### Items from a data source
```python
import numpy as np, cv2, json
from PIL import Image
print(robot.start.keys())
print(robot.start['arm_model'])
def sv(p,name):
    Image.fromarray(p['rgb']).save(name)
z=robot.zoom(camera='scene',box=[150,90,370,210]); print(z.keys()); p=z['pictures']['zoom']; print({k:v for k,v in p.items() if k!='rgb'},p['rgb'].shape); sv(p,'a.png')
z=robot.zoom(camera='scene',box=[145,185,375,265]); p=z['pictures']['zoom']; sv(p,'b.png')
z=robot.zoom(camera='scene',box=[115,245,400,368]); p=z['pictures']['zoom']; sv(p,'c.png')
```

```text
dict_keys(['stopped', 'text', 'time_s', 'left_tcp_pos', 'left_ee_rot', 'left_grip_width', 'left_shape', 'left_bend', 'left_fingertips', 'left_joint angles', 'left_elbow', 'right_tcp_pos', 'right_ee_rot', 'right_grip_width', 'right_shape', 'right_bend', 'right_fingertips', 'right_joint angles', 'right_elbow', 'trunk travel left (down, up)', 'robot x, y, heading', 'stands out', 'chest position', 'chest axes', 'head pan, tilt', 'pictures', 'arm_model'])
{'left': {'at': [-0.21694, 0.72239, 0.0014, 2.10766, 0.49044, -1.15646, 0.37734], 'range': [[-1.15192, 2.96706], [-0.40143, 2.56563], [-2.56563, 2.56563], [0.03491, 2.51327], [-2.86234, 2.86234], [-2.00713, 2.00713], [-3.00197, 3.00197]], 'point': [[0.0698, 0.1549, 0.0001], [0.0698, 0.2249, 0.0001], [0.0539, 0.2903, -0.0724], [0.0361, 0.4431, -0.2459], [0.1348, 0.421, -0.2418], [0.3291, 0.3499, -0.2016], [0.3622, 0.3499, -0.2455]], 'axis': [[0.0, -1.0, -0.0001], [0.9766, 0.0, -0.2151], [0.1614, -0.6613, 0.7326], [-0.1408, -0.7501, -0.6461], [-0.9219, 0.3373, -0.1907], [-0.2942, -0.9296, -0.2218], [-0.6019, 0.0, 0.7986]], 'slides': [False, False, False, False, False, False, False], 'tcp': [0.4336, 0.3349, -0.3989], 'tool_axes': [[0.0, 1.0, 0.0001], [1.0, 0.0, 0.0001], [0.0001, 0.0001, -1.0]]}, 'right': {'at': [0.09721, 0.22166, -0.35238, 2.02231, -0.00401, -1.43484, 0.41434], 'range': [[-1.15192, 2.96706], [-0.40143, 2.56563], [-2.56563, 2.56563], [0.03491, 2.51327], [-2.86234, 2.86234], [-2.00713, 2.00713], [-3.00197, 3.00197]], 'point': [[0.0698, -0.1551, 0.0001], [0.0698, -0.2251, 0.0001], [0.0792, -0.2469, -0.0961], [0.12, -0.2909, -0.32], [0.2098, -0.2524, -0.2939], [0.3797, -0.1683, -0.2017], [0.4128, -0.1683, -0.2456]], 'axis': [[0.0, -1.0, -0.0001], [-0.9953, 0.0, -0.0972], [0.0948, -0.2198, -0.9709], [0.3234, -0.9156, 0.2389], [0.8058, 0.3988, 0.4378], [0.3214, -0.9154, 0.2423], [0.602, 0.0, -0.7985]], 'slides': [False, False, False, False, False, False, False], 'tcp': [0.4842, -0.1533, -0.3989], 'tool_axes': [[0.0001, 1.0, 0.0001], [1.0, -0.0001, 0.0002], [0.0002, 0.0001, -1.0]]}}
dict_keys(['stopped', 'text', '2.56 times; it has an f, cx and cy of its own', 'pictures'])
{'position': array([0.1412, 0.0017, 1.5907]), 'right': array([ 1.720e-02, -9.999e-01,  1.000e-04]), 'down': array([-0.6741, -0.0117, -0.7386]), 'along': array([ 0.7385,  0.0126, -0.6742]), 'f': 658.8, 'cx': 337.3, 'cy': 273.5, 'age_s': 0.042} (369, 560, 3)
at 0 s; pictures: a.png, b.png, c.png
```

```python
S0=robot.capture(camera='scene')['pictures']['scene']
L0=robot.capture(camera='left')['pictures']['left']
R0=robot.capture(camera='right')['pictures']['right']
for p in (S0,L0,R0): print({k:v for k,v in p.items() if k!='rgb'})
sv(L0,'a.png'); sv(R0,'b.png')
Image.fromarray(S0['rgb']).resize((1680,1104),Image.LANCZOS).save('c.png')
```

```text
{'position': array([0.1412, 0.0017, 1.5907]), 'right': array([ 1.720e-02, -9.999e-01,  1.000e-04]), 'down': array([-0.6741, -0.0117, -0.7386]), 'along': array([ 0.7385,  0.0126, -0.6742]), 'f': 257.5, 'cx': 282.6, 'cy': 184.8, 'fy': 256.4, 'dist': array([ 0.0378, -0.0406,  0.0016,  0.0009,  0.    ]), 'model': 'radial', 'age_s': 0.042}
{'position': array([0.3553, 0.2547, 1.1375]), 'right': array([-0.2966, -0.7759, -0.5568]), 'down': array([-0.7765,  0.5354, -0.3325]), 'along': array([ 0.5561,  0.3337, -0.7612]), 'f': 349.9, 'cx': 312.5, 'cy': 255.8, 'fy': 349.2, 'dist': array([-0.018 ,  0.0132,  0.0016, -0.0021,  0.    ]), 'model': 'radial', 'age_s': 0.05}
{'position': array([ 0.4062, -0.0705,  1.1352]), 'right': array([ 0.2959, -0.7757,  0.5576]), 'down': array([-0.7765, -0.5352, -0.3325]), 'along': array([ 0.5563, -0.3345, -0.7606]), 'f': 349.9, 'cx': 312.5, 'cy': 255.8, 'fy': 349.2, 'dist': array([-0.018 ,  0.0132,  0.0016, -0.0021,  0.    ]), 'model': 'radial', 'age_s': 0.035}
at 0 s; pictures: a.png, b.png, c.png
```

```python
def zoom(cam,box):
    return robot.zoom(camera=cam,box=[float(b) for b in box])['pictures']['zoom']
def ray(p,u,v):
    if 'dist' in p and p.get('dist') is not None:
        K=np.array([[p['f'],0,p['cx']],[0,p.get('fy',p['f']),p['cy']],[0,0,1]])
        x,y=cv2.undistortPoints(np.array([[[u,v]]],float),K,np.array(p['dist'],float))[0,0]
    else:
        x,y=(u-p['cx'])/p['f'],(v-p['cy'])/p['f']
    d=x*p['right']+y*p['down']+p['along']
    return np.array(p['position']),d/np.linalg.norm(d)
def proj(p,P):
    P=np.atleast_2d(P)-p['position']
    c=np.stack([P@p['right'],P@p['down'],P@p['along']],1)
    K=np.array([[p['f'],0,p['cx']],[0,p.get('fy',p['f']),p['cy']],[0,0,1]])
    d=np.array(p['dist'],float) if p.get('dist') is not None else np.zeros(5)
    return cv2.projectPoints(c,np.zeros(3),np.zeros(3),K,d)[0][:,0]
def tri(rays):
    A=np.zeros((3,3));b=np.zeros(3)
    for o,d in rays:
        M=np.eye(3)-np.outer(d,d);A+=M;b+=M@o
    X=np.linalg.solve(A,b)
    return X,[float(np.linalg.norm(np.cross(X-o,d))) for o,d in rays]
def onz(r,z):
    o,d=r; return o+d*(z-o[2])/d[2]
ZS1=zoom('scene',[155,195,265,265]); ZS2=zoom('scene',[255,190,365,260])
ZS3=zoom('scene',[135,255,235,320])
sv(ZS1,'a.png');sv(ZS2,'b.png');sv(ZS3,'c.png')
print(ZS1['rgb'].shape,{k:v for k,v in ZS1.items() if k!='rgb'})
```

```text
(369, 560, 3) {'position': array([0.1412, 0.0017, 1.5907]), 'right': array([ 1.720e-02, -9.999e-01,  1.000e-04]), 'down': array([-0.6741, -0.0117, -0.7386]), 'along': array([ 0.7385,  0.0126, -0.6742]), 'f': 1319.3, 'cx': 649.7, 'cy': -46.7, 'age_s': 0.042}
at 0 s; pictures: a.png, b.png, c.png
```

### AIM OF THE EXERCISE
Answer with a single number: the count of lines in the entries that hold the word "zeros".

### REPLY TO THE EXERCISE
3